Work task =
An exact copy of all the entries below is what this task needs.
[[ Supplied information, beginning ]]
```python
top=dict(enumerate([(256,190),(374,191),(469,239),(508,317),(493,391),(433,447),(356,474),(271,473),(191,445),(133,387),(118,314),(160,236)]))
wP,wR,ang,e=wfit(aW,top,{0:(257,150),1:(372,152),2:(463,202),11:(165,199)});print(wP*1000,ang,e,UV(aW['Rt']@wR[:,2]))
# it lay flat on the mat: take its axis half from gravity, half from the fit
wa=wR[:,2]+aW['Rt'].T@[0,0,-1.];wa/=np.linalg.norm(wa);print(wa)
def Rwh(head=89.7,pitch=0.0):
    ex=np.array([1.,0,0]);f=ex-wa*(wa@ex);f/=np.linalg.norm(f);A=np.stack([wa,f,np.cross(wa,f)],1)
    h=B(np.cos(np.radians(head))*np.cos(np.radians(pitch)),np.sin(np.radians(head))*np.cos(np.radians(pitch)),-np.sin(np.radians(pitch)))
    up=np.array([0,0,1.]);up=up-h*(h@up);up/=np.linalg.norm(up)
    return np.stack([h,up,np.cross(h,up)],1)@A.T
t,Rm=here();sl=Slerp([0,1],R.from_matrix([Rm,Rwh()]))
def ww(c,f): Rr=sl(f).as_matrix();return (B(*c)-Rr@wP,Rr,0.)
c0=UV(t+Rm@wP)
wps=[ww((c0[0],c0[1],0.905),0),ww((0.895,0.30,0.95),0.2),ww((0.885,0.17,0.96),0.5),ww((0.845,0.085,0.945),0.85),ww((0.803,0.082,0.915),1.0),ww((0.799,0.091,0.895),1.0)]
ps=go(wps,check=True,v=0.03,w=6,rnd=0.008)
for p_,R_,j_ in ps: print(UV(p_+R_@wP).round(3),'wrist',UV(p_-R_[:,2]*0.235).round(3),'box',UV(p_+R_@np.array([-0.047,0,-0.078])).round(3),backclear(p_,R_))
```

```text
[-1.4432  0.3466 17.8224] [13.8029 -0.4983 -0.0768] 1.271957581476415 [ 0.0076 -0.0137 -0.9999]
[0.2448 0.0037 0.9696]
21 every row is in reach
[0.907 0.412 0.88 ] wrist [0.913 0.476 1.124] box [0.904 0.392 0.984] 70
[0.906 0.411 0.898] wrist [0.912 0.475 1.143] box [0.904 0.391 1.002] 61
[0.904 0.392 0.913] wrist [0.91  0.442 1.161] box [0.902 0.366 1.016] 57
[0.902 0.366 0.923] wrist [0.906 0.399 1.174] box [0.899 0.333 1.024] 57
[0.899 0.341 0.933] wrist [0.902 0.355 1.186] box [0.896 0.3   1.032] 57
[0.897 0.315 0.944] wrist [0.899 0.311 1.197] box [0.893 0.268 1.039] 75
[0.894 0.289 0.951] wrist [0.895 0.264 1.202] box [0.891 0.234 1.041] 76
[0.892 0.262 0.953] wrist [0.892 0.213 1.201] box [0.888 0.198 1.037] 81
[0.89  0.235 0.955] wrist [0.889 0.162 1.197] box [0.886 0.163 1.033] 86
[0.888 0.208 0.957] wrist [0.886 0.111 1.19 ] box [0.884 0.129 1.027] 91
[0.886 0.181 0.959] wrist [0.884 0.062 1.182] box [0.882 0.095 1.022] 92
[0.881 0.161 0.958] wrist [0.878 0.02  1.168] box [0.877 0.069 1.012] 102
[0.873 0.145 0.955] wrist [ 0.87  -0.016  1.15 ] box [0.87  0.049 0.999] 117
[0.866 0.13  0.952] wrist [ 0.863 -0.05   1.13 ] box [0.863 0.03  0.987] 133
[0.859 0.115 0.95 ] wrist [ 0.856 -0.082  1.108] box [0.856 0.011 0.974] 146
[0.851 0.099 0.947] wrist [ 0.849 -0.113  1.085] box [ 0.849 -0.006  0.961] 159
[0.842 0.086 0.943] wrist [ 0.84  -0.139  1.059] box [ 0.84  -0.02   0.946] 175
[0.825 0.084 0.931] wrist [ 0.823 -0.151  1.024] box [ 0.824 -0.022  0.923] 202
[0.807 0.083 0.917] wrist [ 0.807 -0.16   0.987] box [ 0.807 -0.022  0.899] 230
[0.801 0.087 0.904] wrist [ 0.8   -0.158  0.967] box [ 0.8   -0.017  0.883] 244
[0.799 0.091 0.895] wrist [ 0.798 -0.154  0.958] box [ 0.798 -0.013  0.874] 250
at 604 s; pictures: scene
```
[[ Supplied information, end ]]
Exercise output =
```python
top=dict(enumerate([(256,190),(374,191),(469,239),(508,317),(493,391),(433,447),(356,474),(271,473),(191,445),(133,387),(118,314),(160,236)]))
wP,wR,ang,e=wfit(aW,top,{0:(257,150),1:(372,152),2:(463,202),11:(165,199)});print(wP*1000,ang,e,UV(aW['Rt']@wR[:,2]))
# it lay flat on the mat: take its axis half from gravity, half from the fit
wa=wR[:,2]+aW['Rt'].T@[0,0,-1.];wa/=np.linalg.norm(wa);print(wa)
def Rwh(head=89.7,pitch=0.0):
    ex=np.array([1.,0,0]);f=ex-wa*(wa@ex);f/=np.linalg.norm(f);A=np.stack([wa,f,np.cross(wa,f)],1)
    h=B(np.cos(np.radians(head))*np.cos(np.radians(pitch)),np.sin(np.radians(head))*np.cos(np.radians(pitch)),-np.sin(np.radians(pitch)))
    up=np.array([0,0,1.]);up=up-h*(h@up);up/=np.linalg.norm(up)
    return np.stack([h,up,np.cross(h,up)],1)@A.T
t,Rm=here();sl=Slerp([0,1],R.from_matrix([Rm,Rwh()]))
def ww(c,f): Rr=sl(f).as_matrix();return (B(*c)-Rr@wP,Rr,0.)
c0=UV(t+Rm@wP)
wps=[ww((c0[0],c0[1],0.905),0),ww((0.895,0.30,0.95),0.2),ww((0.885,0.17,0.96),0.5),ww((0.845,0.085,0.945),0.85),ww((0.803,0.082,0.915),1.0),ww((0.799,0.091,0.895),1.0)]
ps=go(wps,check=True,v=0.03,w=6,rnd=0.008)
for p_,R_,j_ in ps: print(UV(p_+R_@wP).round(3),'wrist',UV(p_-R_[:,2]*0.235).round(3),'box',UV(p_+R_@np.array([-0.047,0,-0.078])).round(3),backclear(p_,R_))
```

```text
[-1.4432  0.3466 17.8224] [13.8029 -0.4983 -0.0768] 1.271957581476415 [ 0.0076 -0.0137 -0.9999]
[0.2448 0.0037 0.9696]
21 every row is in reach
[0.907 0.412 0.88 ] wrist [0.913 0.476 1.124] box [0.904 0.392 0.984] 70
[0.906 0.411 0.898] wrist [0.912 0.475 1.143] box [0.904 0.391 1.002] 61
[0.904 0.392 0.913] wrist [0.91  0.442 1.161] box [0.902 0.366 1.016] 57
[0.902 0.366 0.923] wrist [0.906 0.399 1.174] box [0.899 0.333 1.024] 57
[0.899 0.341 0.933] wrist [0.902 0.355 1.186] box [0.896 0.3   1.032] 57
[0.897 0.315 0.944] wrist [0.899 0.311 1.197] box [0.893 0.268 1.039] 75
[0.894 0.289 0.951] wrist [0.895 0.264 1.202] box [0.891 0.234 1.041] 76
[0.892 0.262 0.953] wrist [0.892 0.213 1.201] box [0.888 0.198 1.037] 81
[0.89  0.235 0.955] wrist [0.889 0.162 1.197] box [0.886 0.163 1.033] 86
[0.888 0.208 0.957] wrist [0.886 0.111 1.19 ] box [0.884 0.129 1.027] 91
[0.886 0.181 0.959] wrist [0.884 0.062 1.182] box [0.882 0.095 1.022] 92
[0.881 0.161 0.958] wrist [0.878 0.02  1.168] box [0.877 0.069 1.012] 102
[0.873 0.145 0.955] wrist [ 0.87  -0.016  1.15 ] box [0.87  0.049 0.999] 117
[0.866 0.13  0.952] wrist [ 0.863 -0.05   1.13 ] box [0.863 0.03  0.987] 133
[0.859 0.115 0.95 ] wrist [ 0.856 -0.082  1.108] box [0.856 0.011 0.974] 146
[0.851 0.099 0.947] wrist [ 0.849 -0.113  1.085] box [ 0.849 -0.006  0.961] 159
[0.842 0.086 0.943] wrist [ 0.84  -0.139  1.059] box [ 0.84  -0.02   0.946] 175
[0.825 0.084 0.931] wrist [ 0.823 -0.151  1.024] box [ 0.824 -0.022  0.923] 202
[0.807 0.083 0.917] wrist [ 0.807 -0.16   0.987] box [ 0.807 -0.022  0.899] 230
[0.801 0.087 0.904] wrist [ 0.8   -0.158  0.967] box [ 0.8   -0.017  0.883] 244
[0.799 0.091 0.895] wrist [ 0.798 -0.154  0.958] box [ 0.798 -0.013  0.874] 250
at 604 s; pictures: scene
```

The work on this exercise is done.